En su momento, hice una reseña sobre Jerusalén, la
monstruosa obra de Alan Moore, cuando salió la edición española (http://kallixti.blogspot.com/2020/01/resena-de-jerusalen-de-alan-moore.html). Como quizá
sepáis, la edición estaba mal corregida, por no haber dado tiempo suficiente a
que el traductor, José Torralba, acabara su obra. En un ejercicio de honradez,
al menos, a quienes habíamos comprado la primera edición, la editorial
Minotauro nos envió sin coste alguno la edición bien corregida que salió
posteriormente.

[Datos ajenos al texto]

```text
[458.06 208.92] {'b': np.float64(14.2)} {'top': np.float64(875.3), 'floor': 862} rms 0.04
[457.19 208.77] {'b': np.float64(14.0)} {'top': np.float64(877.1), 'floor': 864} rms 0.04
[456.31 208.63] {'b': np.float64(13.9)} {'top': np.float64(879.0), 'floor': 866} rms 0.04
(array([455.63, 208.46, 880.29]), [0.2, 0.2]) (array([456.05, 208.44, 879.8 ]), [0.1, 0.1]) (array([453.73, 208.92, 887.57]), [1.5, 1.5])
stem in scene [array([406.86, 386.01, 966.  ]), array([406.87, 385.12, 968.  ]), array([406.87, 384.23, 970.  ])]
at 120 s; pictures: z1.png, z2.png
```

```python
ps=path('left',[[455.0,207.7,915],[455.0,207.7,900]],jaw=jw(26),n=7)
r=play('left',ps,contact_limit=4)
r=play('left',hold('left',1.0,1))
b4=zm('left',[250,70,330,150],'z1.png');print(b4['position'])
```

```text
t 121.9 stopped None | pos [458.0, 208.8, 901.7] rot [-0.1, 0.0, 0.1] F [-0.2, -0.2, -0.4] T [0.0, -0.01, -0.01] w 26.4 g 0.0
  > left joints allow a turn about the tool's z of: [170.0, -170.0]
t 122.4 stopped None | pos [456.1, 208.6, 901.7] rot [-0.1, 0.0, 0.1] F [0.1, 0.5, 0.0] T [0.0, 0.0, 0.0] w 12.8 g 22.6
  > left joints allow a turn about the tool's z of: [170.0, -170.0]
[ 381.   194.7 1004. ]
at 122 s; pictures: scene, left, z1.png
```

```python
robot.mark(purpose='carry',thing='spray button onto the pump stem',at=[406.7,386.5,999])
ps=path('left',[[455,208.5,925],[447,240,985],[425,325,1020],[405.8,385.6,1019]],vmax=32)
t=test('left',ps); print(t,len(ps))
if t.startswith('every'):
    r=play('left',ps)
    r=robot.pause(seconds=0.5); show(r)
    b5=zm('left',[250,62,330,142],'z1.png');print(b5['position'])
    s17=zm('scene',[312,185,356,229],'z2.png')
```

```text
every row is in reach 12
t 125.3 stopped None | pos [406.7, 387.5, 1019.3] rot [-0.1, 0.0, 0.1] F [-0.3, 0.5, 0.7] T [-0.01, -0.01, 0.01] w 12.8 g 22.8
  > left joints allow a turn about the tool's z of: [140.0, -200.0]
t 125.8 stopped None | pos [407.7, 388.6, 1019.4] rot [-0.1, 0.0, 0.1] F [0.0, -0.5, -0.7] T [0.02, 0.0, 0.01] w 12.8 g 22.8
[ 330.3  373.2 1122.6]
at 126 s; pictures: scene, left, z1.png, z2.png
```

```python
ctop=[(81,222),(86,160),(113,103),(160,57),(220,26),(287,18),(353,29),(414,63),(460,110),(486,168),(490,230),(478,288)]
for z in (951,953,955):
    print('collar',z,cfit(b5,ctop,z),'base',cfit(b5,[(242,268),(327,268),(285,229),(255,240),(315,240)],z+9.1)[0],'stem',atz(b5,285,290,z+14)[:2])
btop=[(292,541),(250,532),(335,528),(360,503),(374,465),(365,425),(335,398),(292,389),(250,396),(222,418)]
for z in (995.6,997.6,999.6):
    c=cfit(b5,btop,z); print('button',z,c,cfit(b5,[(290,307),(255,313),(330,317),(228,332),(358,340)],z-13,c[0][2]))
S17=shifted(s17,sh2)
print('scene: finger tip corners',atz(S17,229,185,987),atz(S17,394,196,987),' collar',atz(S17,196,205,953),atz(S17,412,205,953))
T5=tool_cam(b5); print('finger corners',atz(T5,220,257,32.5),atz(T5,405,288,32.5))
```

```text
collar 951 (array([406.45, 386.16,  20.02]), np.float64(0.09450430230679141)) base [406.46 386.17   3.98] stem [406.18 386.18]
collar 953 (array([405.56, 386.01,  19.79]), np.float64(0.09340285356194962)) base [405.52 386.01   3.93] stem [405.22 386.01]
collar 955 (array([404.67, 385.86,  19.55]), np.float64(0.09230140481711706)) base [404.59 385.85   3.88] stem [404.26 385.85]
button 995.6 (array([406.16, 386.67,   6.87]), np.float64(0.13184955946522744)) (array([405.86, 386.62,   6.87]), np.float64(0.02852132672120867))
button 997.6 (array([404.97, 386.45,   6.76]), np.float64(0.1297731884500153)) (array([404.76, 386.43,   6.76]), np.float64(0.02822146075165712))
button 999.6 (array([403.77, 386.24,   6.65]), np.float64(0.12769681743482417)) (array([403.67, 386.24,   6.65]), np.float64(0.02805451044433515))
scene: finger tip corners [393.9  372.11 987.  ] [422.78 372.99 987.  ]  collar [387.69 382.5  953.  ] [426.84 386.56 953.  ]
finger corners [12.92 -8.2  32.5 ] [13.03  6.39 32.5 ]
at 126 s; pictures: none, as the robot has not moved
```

Después de recibir esta edición (con el estuche un poco roto,
pero no pasa nada, porque puedo usar el estuche de la edición mal traducida),
creo que tengo que reseñar también ésta.
Así pues, intercalaré párrafos de la reseña anterior con
nuevas apreciaciones correspondientes a la edición corregida. Esto podría
quedar raro, por mezclar cosas escritas cuando estaba leyendo la novela por
primera vez con cosas escritas ahora, pero eh, precisamente leer algo que
transcurre en distintos momentos del tiempo mezclándose parece muy adecuado
para una reseña de Jerusalén.
La intención es que la reseña no tenga demasiados spoilers.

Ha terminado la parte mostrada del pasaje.